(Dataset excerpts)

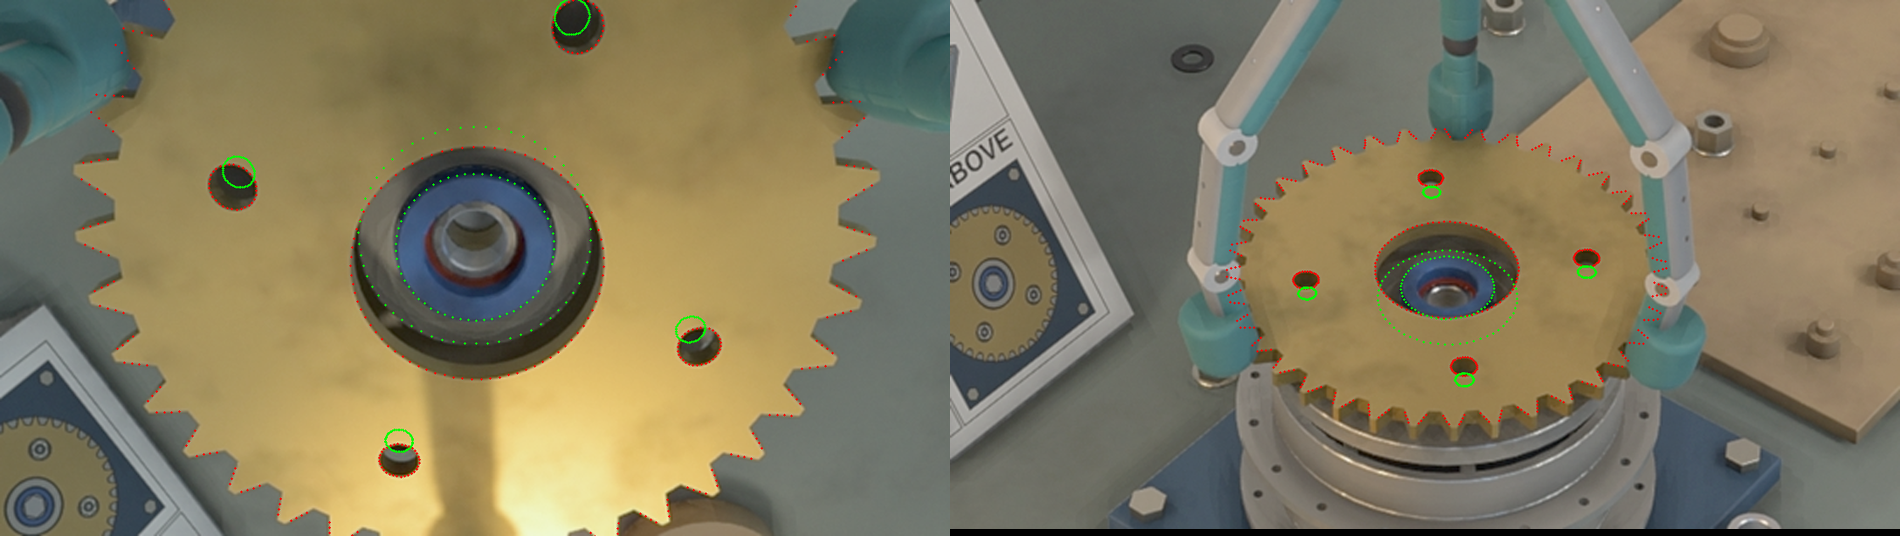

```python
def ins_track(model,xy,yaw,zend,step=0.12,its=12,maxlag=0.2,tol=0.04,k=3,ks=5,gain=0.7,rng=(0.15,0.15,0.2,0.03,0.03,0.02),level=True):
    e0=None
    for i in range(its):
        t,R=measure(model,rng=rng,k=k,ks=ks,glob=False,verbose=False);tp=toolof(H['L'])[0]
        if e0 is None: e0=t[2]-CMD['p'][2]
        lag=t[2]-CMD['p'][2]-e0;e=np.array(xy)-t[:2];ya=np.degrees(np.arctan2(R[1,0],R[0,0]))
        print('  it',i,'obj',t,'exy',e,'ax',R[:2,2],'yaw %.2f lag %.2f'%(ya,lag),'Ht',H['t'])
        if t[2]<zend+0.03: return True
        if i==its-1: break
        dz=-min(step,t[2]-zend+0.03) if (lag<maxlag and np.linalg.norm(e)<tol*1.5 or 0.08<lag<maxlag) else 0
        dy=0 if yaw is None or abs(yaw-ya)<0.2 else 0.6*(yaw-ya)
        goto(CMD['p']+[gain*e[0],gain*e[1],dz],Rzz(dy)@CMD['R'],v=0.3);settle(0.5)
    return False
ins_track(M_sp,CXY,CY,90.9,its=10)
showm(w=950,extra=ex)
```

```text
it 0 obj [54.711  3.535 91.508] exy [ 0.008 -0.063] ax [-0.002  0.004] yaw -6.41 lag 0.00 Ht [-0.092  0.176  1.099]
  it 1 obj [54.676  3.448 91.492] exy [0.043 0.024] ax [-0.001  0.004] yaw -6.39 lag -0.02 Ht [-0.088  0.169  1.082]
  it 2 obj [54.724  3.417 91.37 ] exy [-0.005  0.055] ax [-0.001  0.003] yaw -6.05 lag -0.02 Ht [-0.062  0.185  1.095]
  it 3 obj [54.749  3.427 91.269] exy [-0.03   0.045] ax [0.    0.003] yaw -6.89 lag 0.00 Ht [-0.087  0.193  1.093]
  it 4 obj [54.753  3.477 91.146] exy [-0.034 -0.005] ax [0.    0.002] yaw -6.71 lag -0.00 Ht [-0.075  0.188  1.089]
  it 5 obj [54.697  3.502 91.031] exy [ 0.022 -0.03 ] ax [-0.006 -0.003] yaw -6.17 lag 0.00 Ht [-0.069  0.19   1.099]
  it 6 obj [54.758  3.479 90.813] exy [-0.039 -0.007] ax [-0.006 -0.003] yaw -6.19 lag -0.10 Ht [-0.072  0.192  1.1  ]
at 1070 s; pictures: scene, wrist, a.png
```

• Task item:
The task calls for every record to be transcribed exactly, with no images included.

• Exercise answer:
```python
def ins_track(model,xy,yaw,zend,step=0.12,its=12,maxlag=0.2,tol=0.04,k=3,ks=5,gain=0.7,rng=(0.15,0.15,0.2,0.03,0.03,0.02),level=True):
    e0=None
    for i in range(its):
        t,R=measure(model,rng=rng,k=k,ks=ks,glob=False,verbose=False);tp=toolof(H['L'])[0]
        if e0 is None: e0=t[2]-CMD['p'][2]
        lag=t[2]-CMD['p'][2]-e0;e=np.array(xy)-t[:2];ya=np.degrees(np.arctan2(R[1,0],R[0,0]))
        print('  it',i,'obj',t,'exy',e,'ax',R[:2,2],'yaw %.2f lag %.2f'%(ya,lag),'Ht',H['t'])
        if t[2]<zend+0.03: return True
        if i==its-1: break
        dz=-min(step,t[2]-zend+0.03) if (lag<maxlag and np.linalg.norm(e)<tol*1.5 or 0.08<lag<maxlag) else 0
        dy=0 if yaw is None or abs(yaw-ya)<0.2 else 0.6*(yaw-ya)
        goto(CMD['p']+[gain*e[0],gain*e[1],dz],Rzz(dy)@CMD['R'],v=0.3);settle(0.5)
    return False
ins_track(M_sp,CXY,CY,90.9,its=10)
showm(w=950,extra=ex)
```

```text
it 0 obj [54.711  3.535 91.508] exy [ 0.008 -0.063] ax [-0.002  0.004] yaw -6.41 lag 0.00 Ht [-0.092  0.176  1.099]
  it 1 obj [54.676  3.448 91.492] exy [0.043 0.024] ax [-0.001  0.004] yaw -6.39 lag -0.02 Ht [-0.088  0.169  1.082]
  it 2 obj [54.724  3.417 91.37 ] exy [-0.005  0.055] ax [-0.001  0.003] yaw -6.05 lag -0.02 Ht [-0.062  0.185  1.095]
  it 3 obj [54.749  3.427 91.269] exy [-0.03   0.045] ax [0.    0.003] yaw -6.89 lag 0.00 Ht [-0.087  0.193  1.093]
  it 4 obj [54.753  3.477 91.146] exy [-0.034 -0.005] ax [0.    0.002] yaw -6.71 lag -0.00 Ht [-0.075  0.188  1.089]
  it 5 obj [54.697  3.502 91.031] exy [ 0.022 -0.03 ] ax [-0.006 -0.003] yaw -6.17 lag 0.00 Ht [-0.069  0.19   1.099]
  it 6 obj [54.758  3.479 90.813] exy [-0.039 -0.007] ax [-0.006 -0.003] yaw -6.19 lag -0.10 Ht [-0.072  0.192  1.1  ]
at 1070 s; pictures: scene, wrist, a.png
```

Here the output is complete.